The soon-to-be 36-year-old held all the bargaining chips, which he earned through short-term hardball, long-term durability and sleight-of-hand production that failed to carry Minnesota on a sustained playoff run.
His aw-shucks demeanor belied a tough-as-nails competitor who started every game for the Vikings until tearing his Achilles Oct. 29 at Lambeau Field without a defender anywhere near him.
Cruel irony considering how Cousins’ accuracy, acumen and downfield prowess behind a fiercely protective offensive line reminded everyone how lethal he could be during any regular season before his window of opportunity was nailed shut.
He was among the NFL leaders in yards, completion percentage and touchdowns when he was injured.

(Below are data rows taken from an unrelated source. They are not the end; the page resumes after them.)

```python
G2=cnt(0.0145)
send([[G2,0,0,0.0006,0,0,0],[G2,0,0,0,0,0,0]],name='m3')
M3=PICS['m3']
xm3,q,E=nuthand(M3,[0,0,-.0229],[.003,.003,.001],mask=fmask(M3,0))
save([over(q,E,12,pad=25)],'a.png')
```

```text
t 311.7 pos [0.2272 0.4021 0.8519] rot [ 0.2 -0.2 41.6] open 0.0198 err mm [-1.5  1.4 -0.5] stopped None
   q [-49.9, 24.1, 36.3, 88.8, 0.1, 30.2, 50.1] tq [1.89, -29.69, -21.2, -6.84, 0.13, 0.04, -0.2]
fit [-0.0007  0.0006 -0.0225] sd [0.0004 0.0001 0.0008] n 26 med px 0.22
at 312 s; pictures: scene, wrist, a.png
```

No doubt watching him dialed in with Justin Jefferson, Jordan Addison and T.J. Hockenson made all those early season turnovers and lost opportunities in 2023 even crueler because of the what-might-have-been vibes that always stalk the Vikings.

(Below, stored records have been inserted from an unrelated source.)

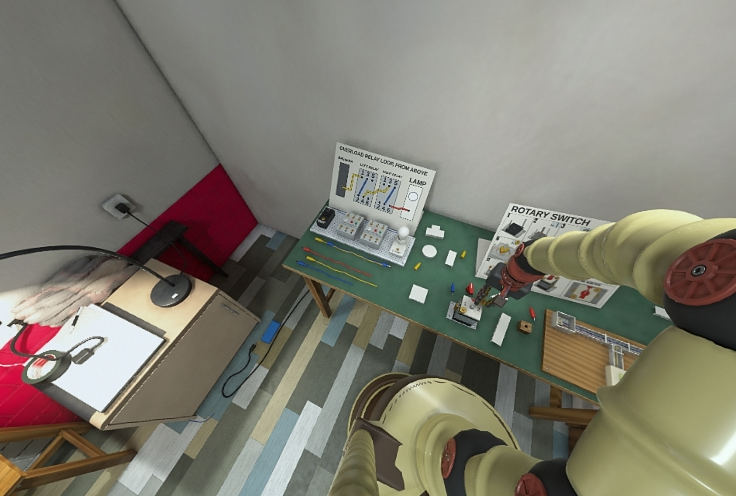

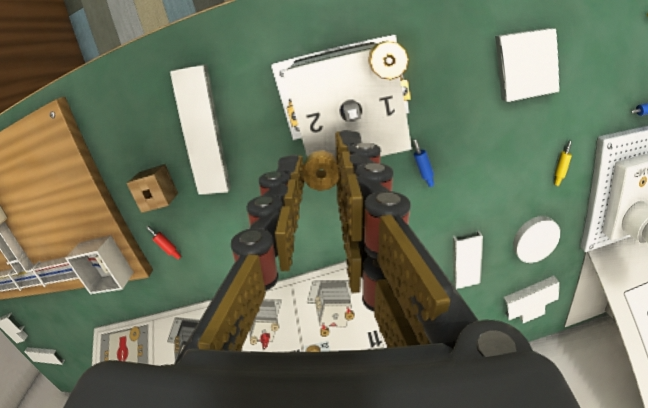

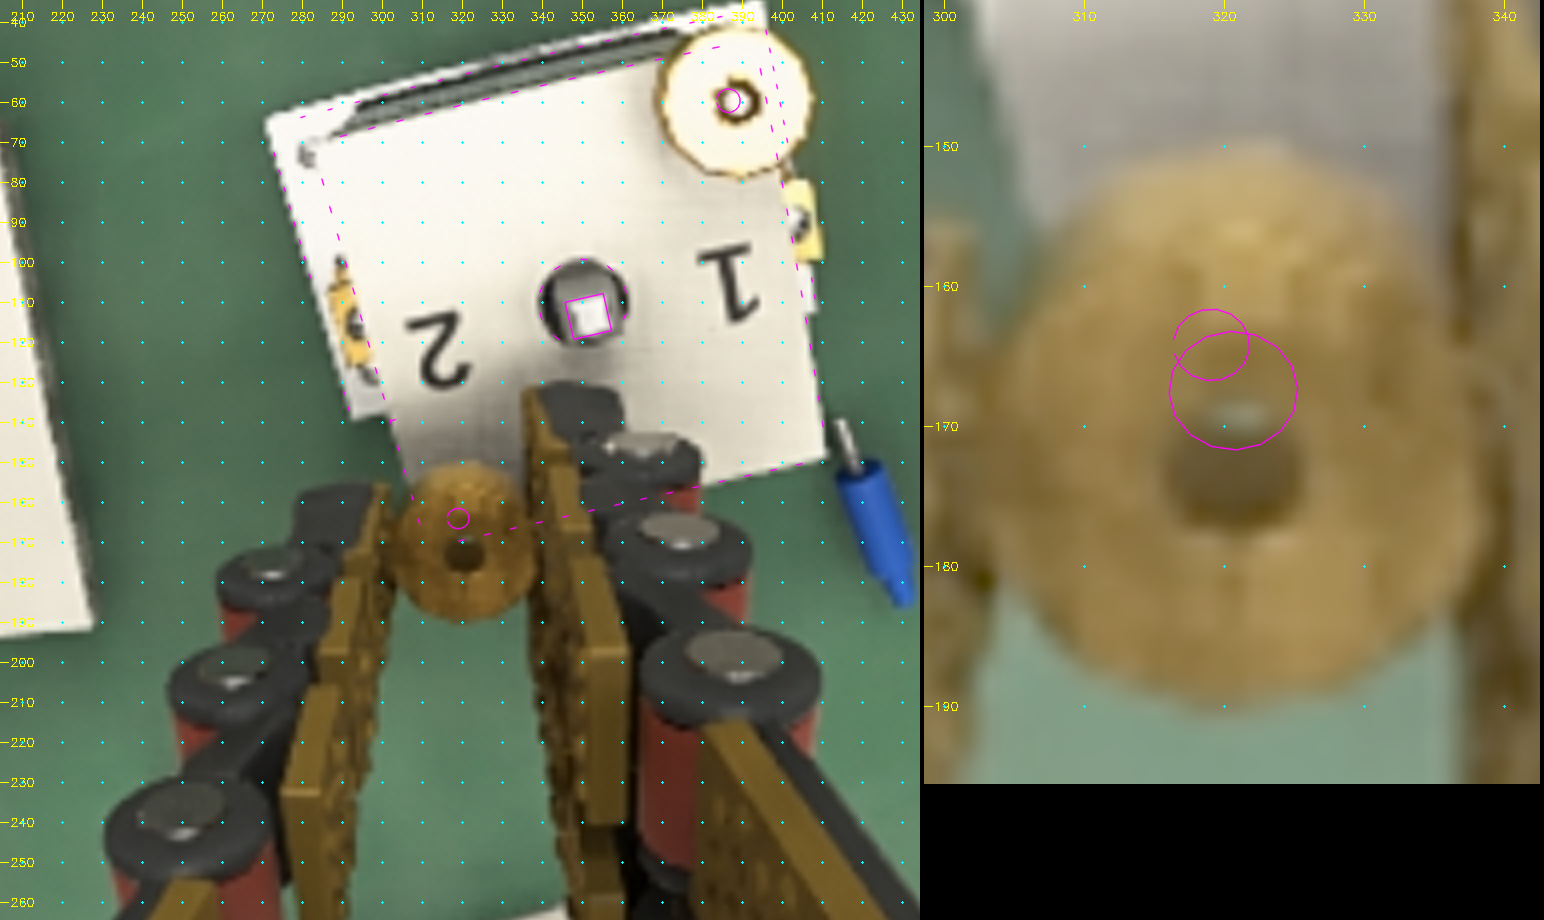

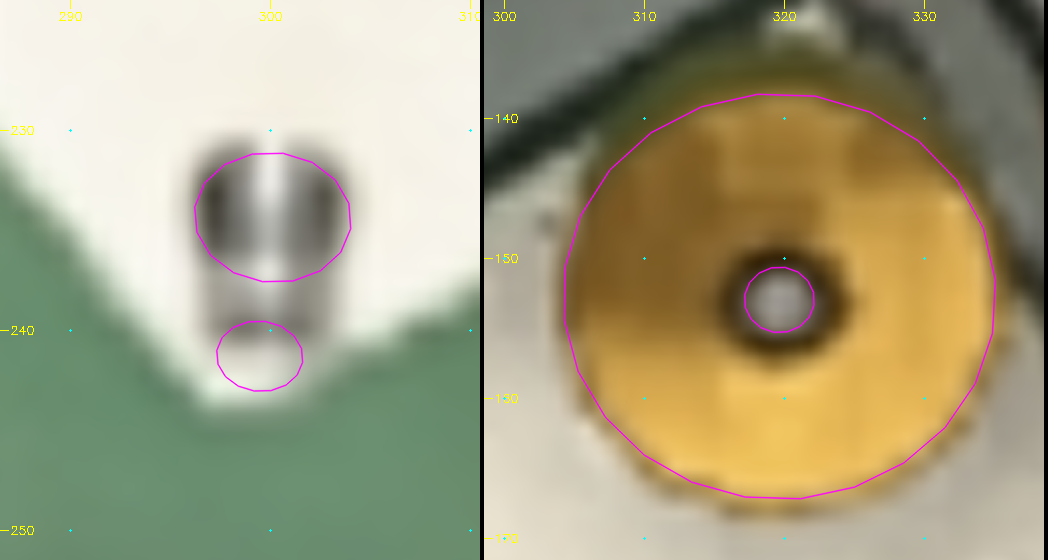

Cousins was victorious in 50 of 88 starts in Minnesota, won the respect of the locker room and O’Connell in 2022 after being merely tolerated by former coach Mike Zimmer and helped lead the greatest comeback in league history against Indianapolis. It was one of 13 victories that won the Vikings yet another unfulfilling division championship.

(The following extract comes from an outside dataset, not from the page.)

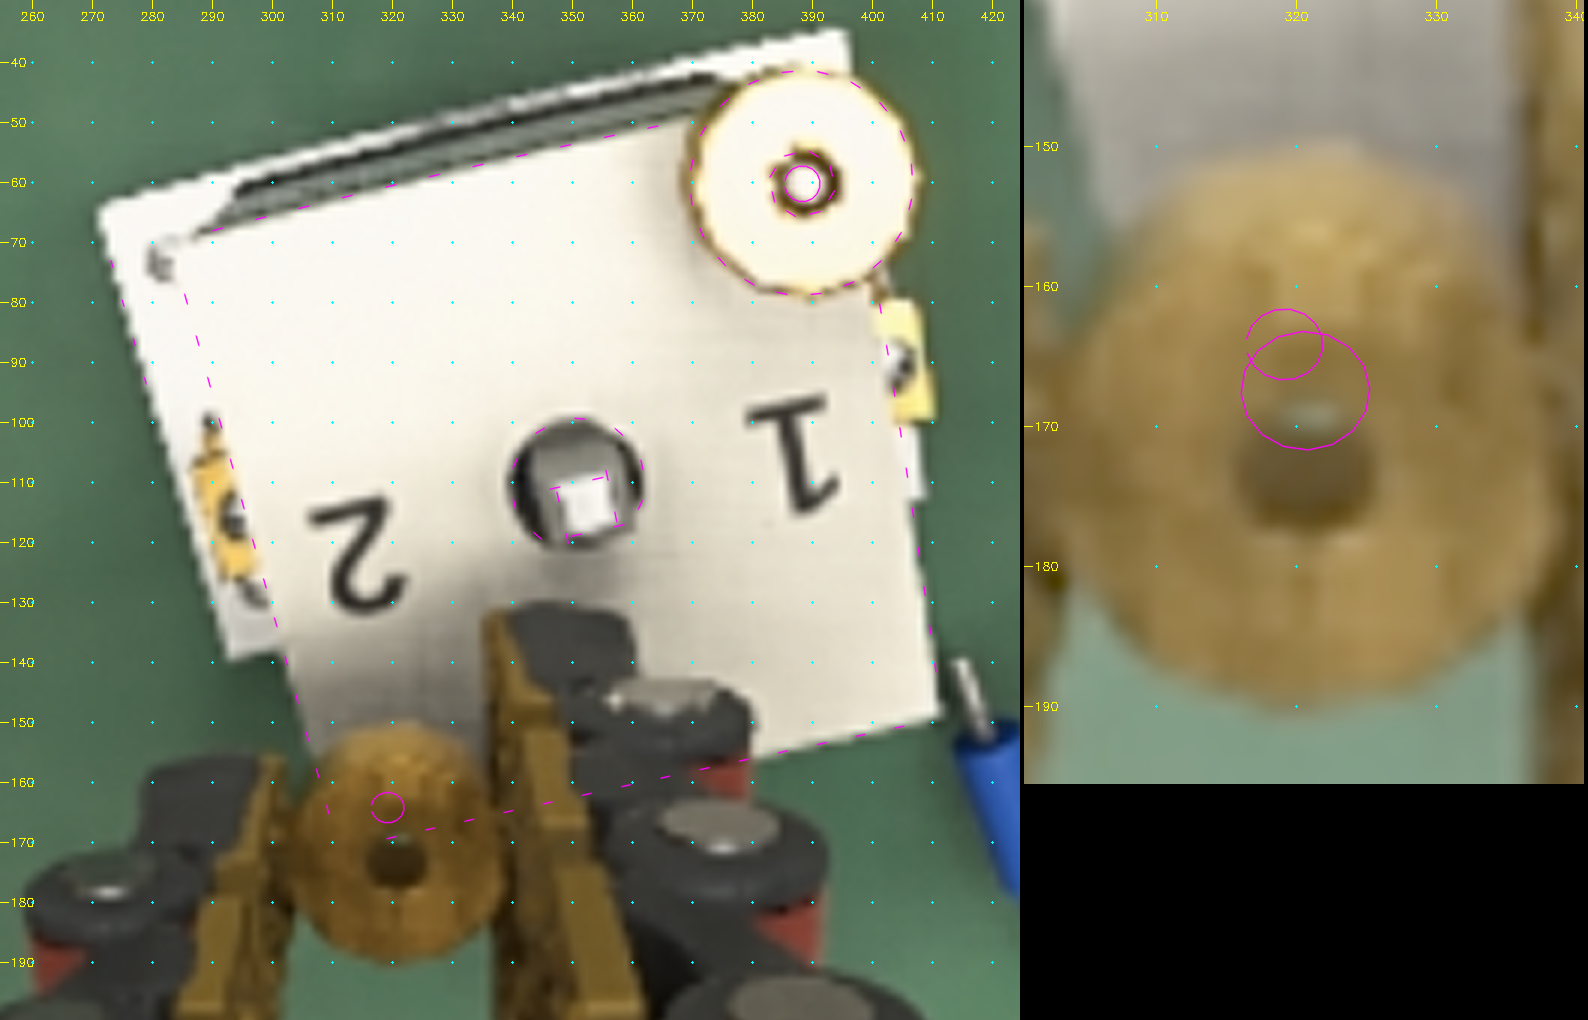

But a mediocre performance against the inferior New York Giants in a miserable wild-card loss at U.S. Bank Stadium branded Cousins as an underwhelming postseason performer with his pedestrian 1-2 record in purple.
A deeply religious, charmingly dorky dad who embraced a refreshing family-first approach to his in-season routine, Cousins took too long to win over a tribal fan base that seemed to think he was the misunderstood second coming or a calculating wolf in sheep’s clothing.
All the Kirko-Chainz, white-man-overbite dance routines, Kohl’s shopping and Netflix image scrubbing did was humanize a shark just long enough for him to attack the next bargaining session.
Kudos, Kirk. Squeeze every nickel out of the NFL vault that you can. Just don’t insult us with anymore it’s-not-about-the-money clichés. It’s always about the money.
The polarizing post-mortems will continue long after Cousins suits up for the Falcons, who are scheduled to play a home game against the Vikings in 2024 – either in Minneapolis or London. The schedule-makers should be tarred and feathered if they fail to bring Cousins back to U.S. Bank Stadium for a nationally televised soap opera. London’s for JV games.
Meanwhile, back at TCO Performance Center, the midnight oil will be burning in the bunkers as Adofo-Mensah and his staff scour the clearance rack for an immediate replacement for Cousins.
You have to believe the brass is going to draft a quarterback in the first round. Perhaps at No. 11. Perhaps trading up to snag one of the blue-chip prospects projected to go before the Vikings are slotted.
But is O’Connell really going to hand over the playbook to an unproven rookie or go into the perennial battle for nine wins without a veteran quarterback on the roster?
Bridge quarterbacks sound like a bigger cliché than game manager. Newly signed castoff Sam Darnold can be both. Besides there is something to be said for having an adult in the room who can protect a green horn from getting killed and make Sunday afternoon viewing palatable in the near term.
Enjoy the freshness of a rebuild even if it comes without the competitiveness. The Cousins era was worth the investment despite the underwhelming yield. All told, it proved more exhausting than exhilarating.
But it’s morning again in Eagan. Opportunity knocks. Time to finally let it in.
Brian Murphy is a former Pioneer Press columnist and contributor to Purple Insider. Follow him on Twitter at @murphmedia_
Thank you Brian, I don’t believe Kirk is the final piece to any team. It’s all about the money and like you said take as much as you can while you can Kirk good luck. I don’t think your time here is going to be that memorable historically.
Congrats, this may be the first football article to contain the term "robber baron". Well played.